Friday, October 16, 2015

Friday Film: "The Rise of the Soviet Navy" (1969) and other stuff

In the current national security environment, where there are so many players who seem to be taking advantage of perceived weakness or indifference on the U.S. part, there is value in looking back - because "everything old is new again:"

Oh, yes, there is the military rise of China, covered by Stratfor here:
When evaluating a force, you have to measure it against what mission it is trying to accomplish and against what adversarial force it may face, as well as its ability to effectively coordinate and support its assets. The Chinese military is now expanding from a very low capacity, from a military designed largely for internal security, and one characterized by the predominance of the ground forces over the air and naval forces. Further, the Chinese military should not be looked at as trying to match the U.S. military in global capabilities. For China, its primary interest is its own region, where there are numerous security issues at play, even excluding the United States.

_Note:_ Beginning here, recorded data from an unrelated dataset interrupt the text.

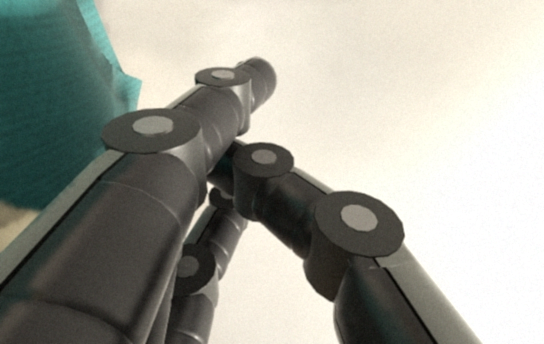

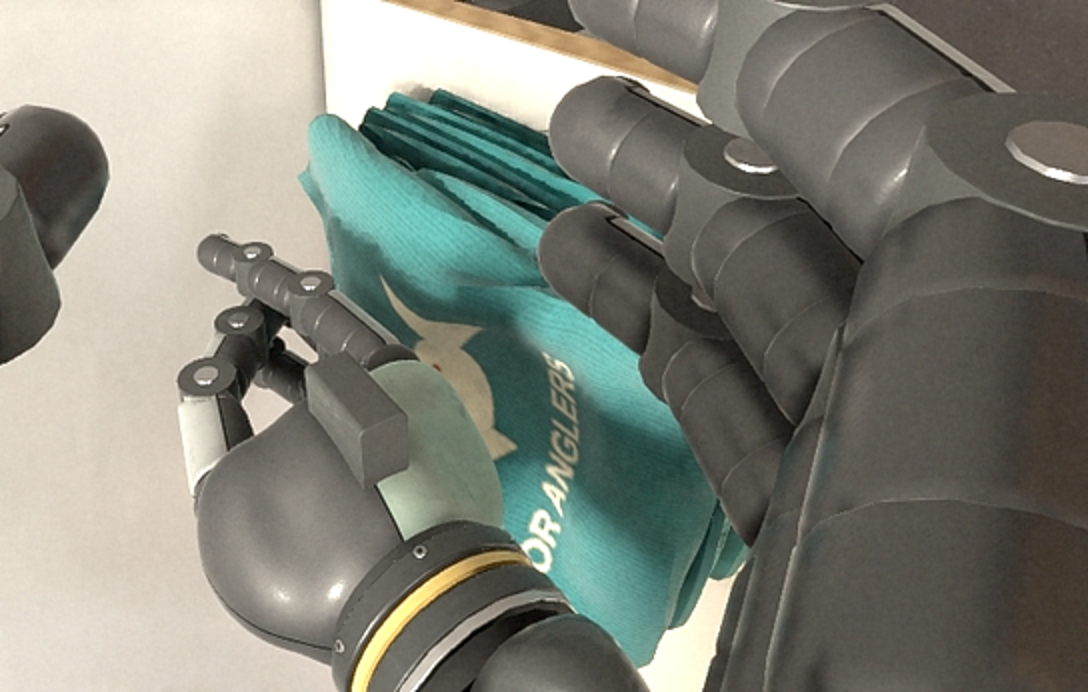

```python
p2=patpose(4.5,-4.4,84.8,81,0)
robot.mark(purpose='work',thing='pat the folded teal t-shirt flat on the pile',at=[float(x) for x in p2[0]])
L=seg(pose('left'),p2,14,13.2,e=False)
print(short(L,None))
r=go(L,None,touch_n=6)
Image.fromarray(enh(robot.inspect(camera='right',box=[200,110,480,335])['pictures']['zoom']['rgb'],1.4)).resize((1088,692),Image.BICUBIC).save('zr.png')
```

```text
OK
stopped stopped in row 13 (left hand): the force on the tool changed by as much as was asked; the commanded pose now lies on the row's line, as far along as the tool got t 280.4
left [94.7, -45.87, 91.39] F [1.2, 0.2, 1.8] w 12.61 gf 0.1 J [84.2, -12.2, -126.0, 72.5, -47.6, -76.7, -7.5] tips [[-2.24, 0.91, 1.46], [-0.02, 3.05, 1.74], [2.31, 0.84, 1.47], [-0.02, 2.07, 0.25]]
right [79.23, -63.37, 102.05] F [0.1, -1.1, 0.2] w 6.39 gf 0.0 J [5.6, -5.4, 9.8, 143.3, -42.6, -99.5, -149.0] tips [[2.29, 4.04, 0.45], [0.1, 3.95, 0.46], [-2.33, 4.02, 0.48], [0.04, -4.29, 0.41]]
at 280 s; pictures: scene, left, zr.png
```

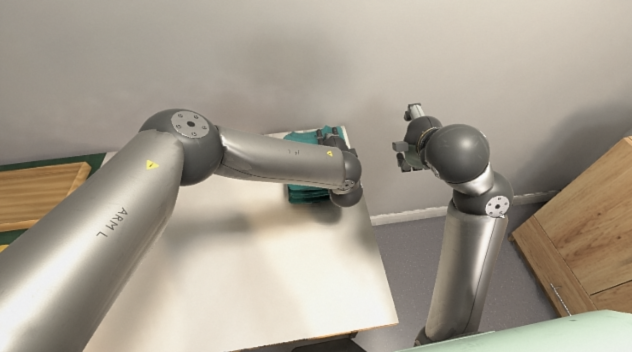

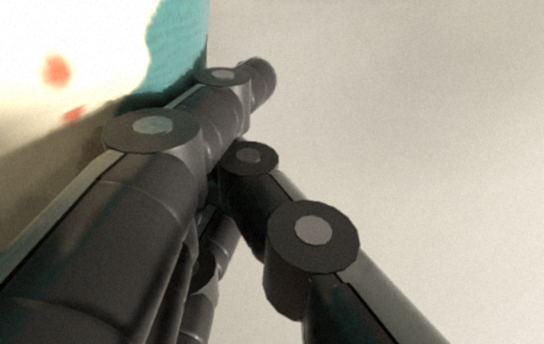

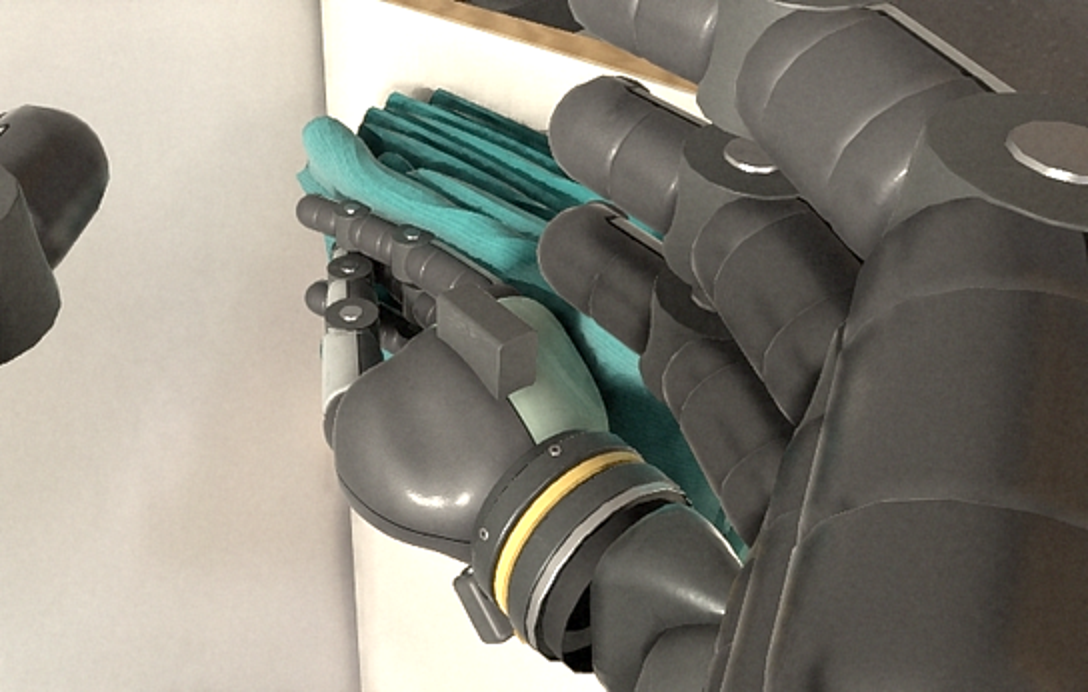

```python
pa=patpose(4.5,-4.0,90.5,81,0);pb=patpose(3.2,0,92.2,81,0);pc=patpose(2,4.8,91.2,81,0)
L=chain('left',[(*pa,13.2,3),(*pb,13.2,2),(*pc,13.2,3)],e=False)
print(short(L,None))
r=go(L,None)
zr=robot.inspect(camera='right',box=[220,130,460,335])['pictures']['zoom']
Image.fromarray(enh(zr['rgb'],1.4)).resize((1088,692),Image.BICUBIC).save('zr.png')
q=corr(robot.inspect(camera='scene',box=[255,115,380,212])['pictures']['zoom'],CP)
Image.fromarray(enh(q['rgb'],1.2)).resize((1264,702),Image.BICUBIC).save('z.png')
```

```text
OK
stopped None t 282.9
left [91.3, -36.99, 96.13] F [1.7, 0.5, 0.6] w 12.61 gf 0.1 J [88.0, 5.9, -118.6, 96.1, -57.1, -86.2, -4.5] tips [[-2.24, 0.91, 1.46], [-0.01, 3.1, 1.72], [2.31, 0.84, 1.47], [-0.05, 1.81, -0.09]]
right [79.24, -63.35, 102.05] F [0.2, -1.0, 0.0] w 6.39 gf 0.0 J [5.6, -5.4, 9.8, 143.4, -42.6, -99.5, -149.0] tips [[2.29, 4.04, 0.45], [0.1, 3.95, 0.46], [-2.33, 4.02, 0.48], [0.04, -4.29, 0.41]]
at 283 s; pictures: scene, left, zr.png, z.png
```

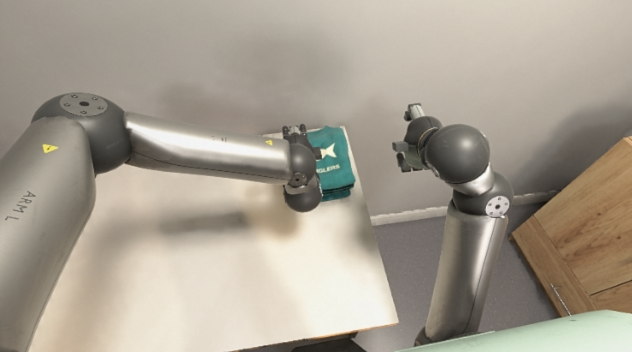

Distance provides the Chinese with some strength over the United States in the West Pacific, but that same geography also places China's resources in a very active region with diffuse potential threats. This leaves the Chinese having to focus on three levels of potential security concerns: small weaker states; Japan and Russia (its two potential peer competitors); and the distant but regionally present United States, which remains the only global power. In designing its grand strategy, doctrine and force structure, China has to balance how it would ideally handle any combination of the three.
But, hey, the Admiral Harris, head of the U.S. Pacific Command also has his eye on the North Koreans:
North Korea and its unpredictable leader are U.S. Pacific Command’s biggest worries, Navy Adm. Harry Harris Jr. told the Military Reporters and Editors Association here yesterday.

Harris, who has commanded U.S. Pacific Command since May, gave reporters and editors an update on the progress of the military rebalance to the Pacific.

Harris stopped in Washington on his way to the Australia-United States Ministerial in Boston.

“The greatest threat that I face on a day-to-day basis is the threat from North Korea, because you have an unpredictable leaders who is in complete command of his country and his military,” Harris said.

KimJong Un is “on a quest for nuclear weapons and the means to deliver them intercontinentally,” he said, adding that Un “poses a very real threat to the 28,000 Americans in South Korea, the nation of South Korea, Japan and on and on.”

“At some point in the future, as he develops his capability, North Korea will present a very real threat to Hawaii and the rest of the United States,” Harris continued. “Now, I have to be ready from a position of strength to deal with North Korea and we are ready to deal … any time that Kim Jong Un decides to act.”
Of course, there was stuff on China (oddly enough, Russia never seems to come up as a Pacific power):
Harris reiterated that U.S. involvement in the region is not aimed at containing China. The rebalance is about U.S. recognition of the increased importance of the region to Main Street U.S.A. Simply put, security in the region has means prosperity, he said.

“It’s in the best interests of the United States that we continue to embrace and enhance our relationships with everyone in the region including China,” Harris said. “While I’ve been known to be critical of China’s provocative military activities these past two years … I will also acknowledge when China has been helpful, such as China’s counterpiracy efforts off the Horn of Africa and the search for the Malaysian airliner off the coast of Australia.”

The admiral will meet with Chinese military leaders next month and he will “maximize” these areas of cooperation and agreement, while trying to work through areas where the United States and China disagree, he said.

Harris is prepared to continue the conversation with Chinese leaders. “Obviously one of the topics of on-going discussions is my continuing concern with what I call China’s ‘sand castles in the sea’ in disputed waters of the South China Sea,” he said. “Militarization by any claimant in the area makes it harder to resolve disagreements diplomatically.”

Harris will not discuss future operations in his area of responsibility, but he referred reporters to his testimony before the Senate earlier this year. “To reaffirm our ironclad commitment to international law, I think we must exercise freedom of navigation operations throughout the region and throughout the globe,” he said.

He also said he told a regional chiefs of defense meeting -- which included China -- at his headquarters in Hawaii two weeks ago that the United States “will continue to fly and sail and operate anywhere -- anywhere that international law allows.”
Plus ça change, plus c'est la même chose.